Supplementary Material for: Clinical and Genetic Insights into Congenital Generalized Lipodystrophy Type 4: A Case Report

Introduction: Lipodystrophy syndromes (LS) represent a clinically and genetically diverse group of disorders characterised by a partial or generalised deficiency of adipose tissue. LS are characterised by a partial or generalised deficiency of adipose tissue, and variations in fat distribution throughout the body. Metabolic complications serve as significant determinants of morbidity and mortality in these syndromes. Case Presentation: The patient was assessed for general lipodystrophy and myopathy findings, and a CAVIN1 mutation was identified by next-generation sequencing. Our patient exhibited low leptin and vitamin D levels, categorised as metabolic disorders, alongside increased insulin resistance. Additionally, low IGF-1 levels and delayed puberty were noted as hormonal disorders.

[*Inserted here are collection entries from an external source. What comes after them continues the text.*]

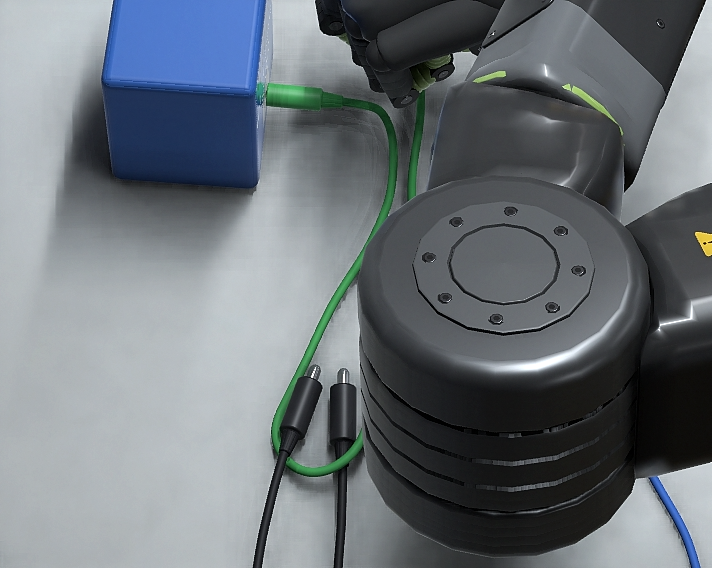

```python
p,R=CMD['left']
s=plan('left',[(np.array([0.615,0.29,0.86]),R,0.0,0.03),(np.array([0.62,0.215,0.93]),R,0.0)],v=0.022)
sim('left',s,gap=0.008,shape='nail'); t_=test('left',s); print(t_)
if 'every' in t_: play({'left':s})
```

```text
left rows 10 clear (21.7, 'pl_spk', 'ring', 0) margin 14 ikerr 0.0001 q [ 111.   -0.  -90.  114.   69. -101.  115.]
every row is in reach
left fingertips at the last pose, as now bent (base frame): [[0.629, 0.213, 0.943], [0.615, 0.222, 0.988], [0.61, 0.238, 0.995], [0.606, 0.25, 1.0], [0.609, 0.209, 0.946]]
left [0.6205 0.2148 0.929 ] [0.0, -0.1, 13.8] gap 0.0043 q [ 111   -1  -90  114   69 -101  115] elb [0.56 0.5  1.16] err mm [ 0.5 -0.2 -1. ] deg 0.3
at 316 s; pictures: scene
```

Osteoporosis, scoliosis, ventricular extrasystoles, and ventricular tachycardia were observed as morbid conditions during the follow-up. We detected hypoplasia of the anterior cerebral artery and internal carotid artery, which are seen as ultra-rare. A coexistent structural cerebral vascular anomaly has not been previously reported in congenital generalized lipodystrophy type 4. Conclusion: Congenital generalized lipodystrophy type 4 should be prioritised when associated with elevated liver enzyme levels and creatine phosphokinase (CPK) values. Determining the underlying genetic cause enables an expeditious monitoring and treatment process.